Abstract

10049 Background: Vincristine is one of the corner stitches in the treatment of children with acute lymphoblastic leukemia (ALL). Constipation and other peripheral and central neurotoxicities are the most common side effects. Drugs interfering with the metabolism of vincristine might potentiate these side effects. A group of drugs that interact with the metabolism of vincristine are azoles. Several case reports suggest that co-administration of azoles and vincristine lead to increased toxicity. A comparative study exploring toxicity in patients receiving vincristine with and without azoles, is lacking. For this reason, we retrospectively analyzed neurotoxicity induced by vincristine with (n = 20) and without (n = 20) co-administration of azoles in the same patient group. Methods: In total, twenty pediatric patients with de novo ALL were included in this study. Vincristine toxicity was graded retrospectively according to the National Cancer Institute toxicity scale without information considering comedication. Statistical analysis was performed using the Wilcoxon Signed Rank test and McNemar test. Results: Patients receiving vincristine in combination with prophylactic azole treatment experienced significantly more complaints of constipation and peripheral neurotoxicity (P = 0.001 and P< 0.001, respectively). Three patients (15%) treated with azole therapy developed severe toxicity and needed treatment at the pediatric intensive care unit. Vincristine induced CNS toxicity (convulsions, toxic encephalopathy and SIADH) was seen in 6 patients (30%).

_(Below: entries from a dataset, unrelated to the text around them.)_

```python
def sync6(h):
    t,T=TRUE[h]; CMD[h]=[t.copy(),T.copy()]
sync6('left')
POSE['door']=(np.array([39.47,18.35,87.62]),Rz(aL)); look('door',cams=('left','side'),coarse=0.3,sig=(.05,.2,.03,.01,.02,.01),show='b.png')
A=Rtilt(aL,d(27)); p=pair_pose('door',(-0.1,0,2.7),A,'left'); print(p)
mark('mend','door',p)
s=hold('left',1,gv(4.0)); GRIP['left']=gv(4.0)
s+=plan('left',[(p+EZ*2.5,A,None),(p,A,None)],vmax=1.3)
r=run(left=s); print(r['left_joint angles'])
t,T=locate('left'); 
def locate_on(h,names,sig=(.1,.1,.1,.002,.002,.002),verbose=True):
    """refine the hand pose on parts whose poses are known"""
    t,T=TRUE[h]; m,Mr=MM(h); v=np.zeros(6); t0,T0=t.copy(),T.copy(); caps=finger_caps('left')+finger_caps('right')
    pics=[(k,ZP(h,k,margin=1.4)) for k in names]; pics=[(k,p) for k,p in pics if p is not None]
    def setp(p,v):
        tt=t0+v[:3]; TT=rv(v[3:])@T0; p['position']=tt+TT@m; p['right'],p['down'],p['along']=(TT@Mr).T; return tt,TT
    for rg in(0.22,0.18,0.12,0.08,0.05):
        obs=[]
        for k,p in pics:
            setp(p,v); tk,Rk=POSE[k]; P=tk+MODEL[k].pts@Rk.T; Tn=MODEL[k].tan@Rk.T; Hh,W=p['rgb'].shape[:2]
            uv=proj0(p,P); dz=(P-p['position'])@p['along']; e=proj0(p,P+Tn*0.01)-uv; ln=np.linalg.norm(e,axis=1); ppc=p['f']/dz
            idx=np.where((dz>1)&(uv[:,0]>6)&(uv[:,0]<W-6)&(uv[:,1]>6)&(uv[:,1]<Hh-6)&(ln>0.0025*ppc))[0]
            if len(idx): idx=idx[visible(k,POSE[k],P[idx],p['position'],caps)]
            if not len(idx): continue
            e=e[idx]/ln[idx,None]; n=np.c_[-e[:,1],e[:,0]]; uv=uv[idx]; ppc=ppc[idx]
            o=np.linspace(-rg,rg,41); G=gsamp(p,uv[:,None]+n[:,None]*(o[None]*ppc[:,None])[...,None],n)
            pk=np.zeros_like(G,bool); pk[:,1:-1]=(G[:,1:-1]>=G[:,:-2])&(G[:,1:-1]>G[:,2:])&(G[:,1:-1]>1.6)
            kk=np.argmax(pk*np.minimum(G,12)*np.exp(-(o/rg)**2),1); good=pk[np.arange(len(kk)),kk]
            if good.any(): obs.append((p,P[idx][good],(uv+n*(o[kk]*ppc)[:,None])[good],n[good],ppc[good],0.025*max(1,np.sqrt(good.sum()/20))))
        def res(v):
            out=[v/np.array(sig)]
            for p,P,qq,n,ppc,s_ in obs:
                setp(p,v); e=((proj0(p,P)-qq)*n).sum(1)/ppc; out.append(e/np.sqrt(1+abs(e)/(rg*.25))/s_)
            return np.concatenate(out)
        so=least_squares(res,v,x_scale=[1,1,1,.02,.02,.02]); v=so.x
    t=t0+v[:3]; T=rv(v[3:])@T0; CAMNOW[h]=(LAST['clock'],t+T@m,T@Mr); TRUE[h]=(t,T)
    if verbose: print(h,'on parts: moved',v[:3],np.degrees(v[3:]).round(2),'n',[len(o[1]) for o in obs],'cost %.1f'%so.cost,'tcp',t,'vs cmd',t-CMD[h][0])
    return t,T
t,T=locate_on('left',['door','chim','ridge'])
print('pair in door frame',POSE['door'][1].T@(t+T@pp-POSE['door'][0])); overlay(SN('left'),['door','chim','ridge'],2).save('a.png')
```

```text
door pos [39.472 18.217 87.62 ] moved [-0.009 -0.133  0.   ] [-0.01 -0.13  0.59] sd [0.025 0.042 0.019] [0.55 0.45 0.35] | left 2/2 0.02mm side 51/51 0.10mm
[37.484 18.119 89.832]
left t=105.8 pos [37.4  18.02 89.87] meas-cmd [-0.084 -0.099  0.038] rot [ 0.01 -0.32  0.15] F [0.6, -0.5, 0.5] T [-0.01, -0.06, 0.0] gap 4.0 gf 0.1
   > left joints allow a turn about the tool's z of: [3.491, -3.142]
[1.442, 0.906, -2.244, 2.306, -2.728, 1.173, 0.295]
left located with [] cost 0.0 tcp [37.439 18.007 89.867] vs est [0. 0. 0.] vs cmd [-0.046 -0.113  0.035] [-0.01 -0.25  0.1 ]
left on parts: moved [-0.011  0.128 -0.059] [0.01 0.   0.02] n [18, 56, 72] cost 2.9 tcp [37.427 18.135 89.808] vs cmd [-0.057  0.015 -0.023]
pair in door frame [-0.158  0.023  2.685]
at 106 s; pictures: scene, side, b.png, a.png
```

All these patients were treated with vincristine in combination with an azole. CNS toxicity was not observed in patients receiving vincristine alone (P = 0 .014). Because of severe toxicities, vincristine treatment was significantly reduced (50% of normal dose) in several patients. Conclusions: This study shows that vincristine toxicity is significantly increased when combined with azole treatment and even can be life threatening. Therefore we advise to avoid the combination of azole and vincristine treatment in patients with ALL. No significant financial relationships to disclose.